Updated: Aug 26, 2020
This is the second part of this article, which I thought was necessary to write to get the industry talking.
I was initially prompted to write it because I have spent a lot of time over the last few months trying to find the ideal solution for businesses who are thinking about or are in the process of moving towards a DEV-OPS and Agile methodology.
The change, while essential to stay ahead of the game, is not an easy one to make or even explain, which is why it’s taken me so long to actually write this series of articles and open this potential can of worms.
In the first part of the article I took a closer look at the Agile Method and the challenges I had personally faced and what a perfect world of cybersecurity would look like - surely that’s a place we would all love to see :-)
Click here to read.
Agile and the security challenge
Now, here lies the first challenge, most of the time security architecture and security in general needs to take a holistic view.
As an example; take threat modelling, in order to do a proper threat model you would need a design of some sort of a conceptual idea of design.
With agile, you would never have that but at best some collective knowledge of the software.
What that means is that in order to have a security assessment (architectural or threat model) of a product you would need to do a retrospective one at a certain point in time.
That tells us that traditional architecture, threat modelling and other traditional techniques do not work in this modern approach to software development.
So, how do we make it all work together? Well, we could borrow some of the elements from our ideal world.
Let’s build in the automation, the principles and best practices. This enables the build by default of secure software.
Now the automation does not solve all the problems, but it definitely makes the review easier.
The retrospective approach with some time allocation to threat modelling could be a solution.
Two speeds of security architecture
There is no perfect one size fits all approach and an analysis of any team would enable the readiness for a DEV-OPS and Agile approach.
Moreover, the team will not naturally be ready for a DEV-OPS or Agile approach, which both require a cultural shift within any organisation.
Any change and cultural shift are affected by the following:
The time required for the change to take hold
Rejection of the change from the majority of the team and the adoption of it
Education and upskilling of the team with a mix of external resources to lead by example.
So going back to how security is affected by Agile methodology, well two speeds are required with a vision to move a team from one position (more waterfall and traditional architecture) to a more Agile one.
The change and shift take time, as well as a thorough evaluation of the team and the evolution in embedding security in design and development practices.
The key thing in the process is to have metrics and conditions very well defined to move a team from one speed to the other.
Measuring the conditions (or key security indicators) should be as automated as possible, this will prevent the human aspect and the bias that this implies.
In a traditional model, the idea is to have a forum that approves a design (conceptual and high level) before it goes in the development and testing.
This governance and approval also then apply to testing and production.
This model is more traditional and would be stopping things going into production but that does not stop existing vulnerabilities in production.

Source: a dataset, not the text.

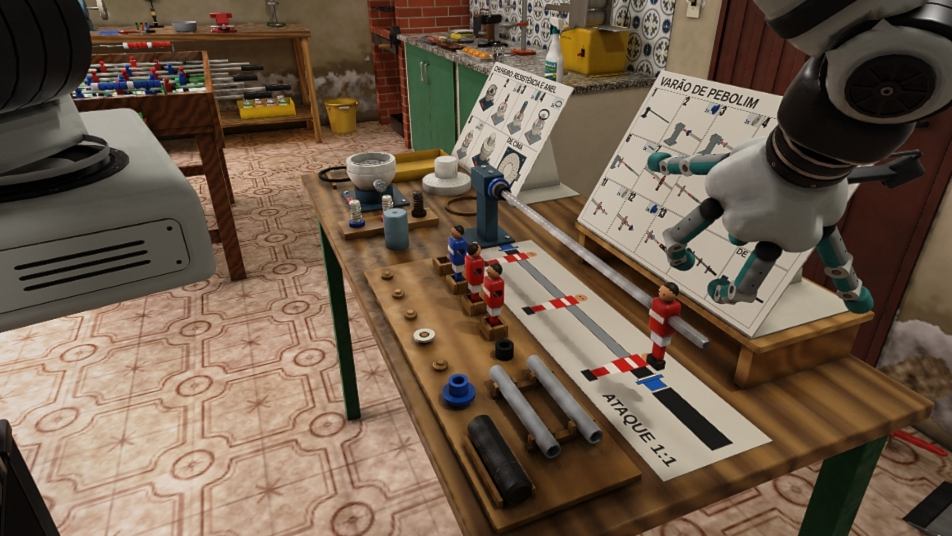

Using the Agile Method, the change and release tempo is much faster with several releases per day, per application.
Now in this model, the governance is not as strong and would be undertaken between the project phase and production phase.
With this method there are two options:
Gates to block the transition of a change to production
No gate between the production but repeated security scanning in production
Now the first method still relies on a traditional command and control approach even if it is more of a ‘light touch’ than the other method.

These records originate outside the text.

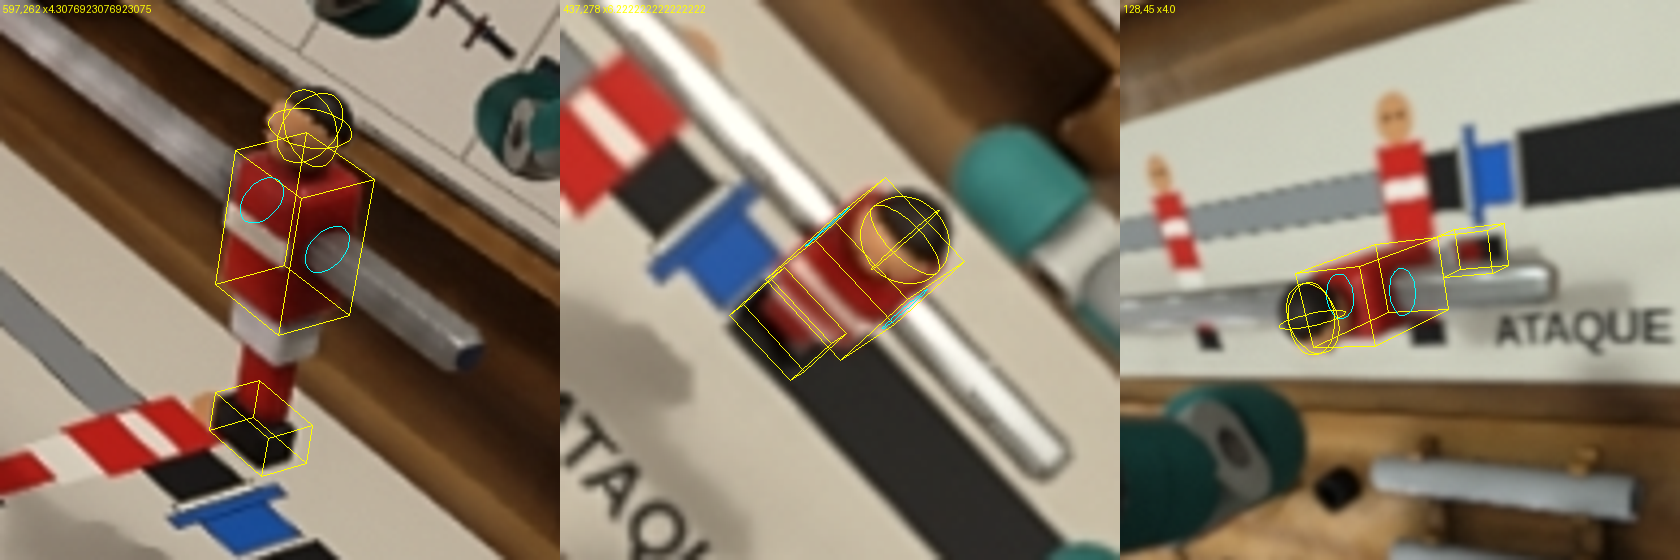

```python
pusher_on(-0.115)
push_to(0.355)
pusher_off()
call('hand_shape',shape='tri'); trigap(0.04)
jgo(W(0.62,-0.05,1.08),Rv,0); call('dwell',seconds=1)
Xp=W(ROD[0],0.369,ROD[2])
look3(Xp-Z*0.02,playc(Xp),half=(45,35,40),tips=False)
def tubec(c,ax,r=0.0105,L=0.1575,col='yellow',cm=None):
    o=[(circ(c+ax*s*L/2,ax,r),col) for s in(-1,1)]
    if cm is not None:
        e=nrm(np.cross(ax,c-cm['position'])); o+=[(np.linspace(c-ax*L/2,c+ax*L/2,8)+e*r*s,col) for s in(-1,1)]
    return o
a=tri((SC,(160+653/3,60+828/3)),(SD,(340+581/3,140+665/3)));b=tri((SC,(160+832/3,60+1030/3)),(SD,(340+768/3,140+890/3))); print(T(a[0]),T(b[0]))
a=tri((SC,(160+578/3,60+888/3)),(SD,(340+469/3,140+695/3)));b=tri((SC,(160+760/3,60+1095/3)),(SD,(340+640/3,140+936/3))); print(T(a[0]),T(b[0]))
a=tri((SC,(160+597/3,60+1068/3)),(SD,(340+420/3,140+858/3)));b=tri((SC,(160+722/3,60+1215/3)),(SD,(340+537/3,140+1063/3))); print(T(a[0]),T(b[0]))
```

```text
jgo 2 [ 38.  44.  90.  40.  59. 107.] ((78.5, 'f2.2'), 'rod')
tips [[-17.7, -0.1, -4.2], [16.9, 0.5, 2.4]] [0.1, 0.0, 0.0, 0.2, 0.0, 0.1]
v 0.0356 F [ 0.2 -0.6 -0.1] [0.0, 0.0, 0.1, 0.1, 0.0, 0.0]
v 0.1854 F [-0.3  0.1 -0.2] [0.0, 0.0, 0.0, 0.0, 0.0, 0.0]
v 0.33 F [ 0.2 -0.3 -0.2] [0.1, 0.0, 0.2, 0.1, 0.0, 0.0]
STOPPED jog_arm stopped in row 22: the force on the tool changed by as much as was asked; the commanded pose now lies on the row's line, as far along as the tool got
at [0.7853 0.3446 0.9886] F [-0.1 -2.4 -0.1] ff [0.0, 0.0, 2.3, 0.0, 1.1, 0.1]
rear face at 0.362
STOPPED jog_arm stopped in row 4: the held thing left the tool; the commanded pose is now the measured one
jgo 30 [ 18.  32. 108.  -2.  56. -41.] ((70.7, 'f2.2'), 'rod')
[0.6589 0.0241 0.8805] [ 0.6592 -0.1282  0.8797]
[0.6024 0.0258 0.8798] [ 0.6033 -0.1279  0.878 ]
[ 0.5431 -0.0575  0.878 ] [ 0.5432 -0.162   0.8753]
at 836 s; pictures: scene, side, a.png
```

The second is more challenging as it requires more trust in development teams and more automated technical security testing.
This is also more complex to build and would require the following prerequisites:
Security best practices
Revised policies with security principles
Solid standards with security principles
Threat modelling on security impacting changes or new feature
Is important to lay out the definition of security changes. Security impacting change is anything that drastically changes the function of the application itself.
Perform an initial code scan
Strong development practices
Initial code scan
CVE checks against libraries
Build security artefacts into a repository
No deployment into the approved repository without a change request
Perform incremental scans of the code (for every change)
Perform retrospective static code analysis (if the change is significant)
Create machines from approved images (golden images)
Deploy the built images from the approved repository (with a hash)
Verify that the application deployed in the test machines has the same hash as the one in the repository
Perform security testing (security use stories)
Perform infrastructure scanning
Perform dynamic code analysis
Cycle between build and test unless all the major vulnerabilities are solved
Production phase: In order to deploy a build in production, all the major to medium vulnerabilities should be solved (in line with the risk appetite)
Perform library check
Perform vulnerability check on the infrastructure
Deploy patches on the machines and patches
Perform rebuild of the image and re-deployment of the application (build) from the approved repository
Perform check to verify that the application is deployed from the approved repository hash check
Verify that the libraries are updated and do not have vulnerabilities
The above enables automation with just ‘light touch’ architecture.
The security architecture will then be able to focus on identifying issues in production and working on common patterns, which would enable a consistent security posture across the production estate.
Depending on the effort and the risk appetite, it is possible to move to more automated security architecture and security practice.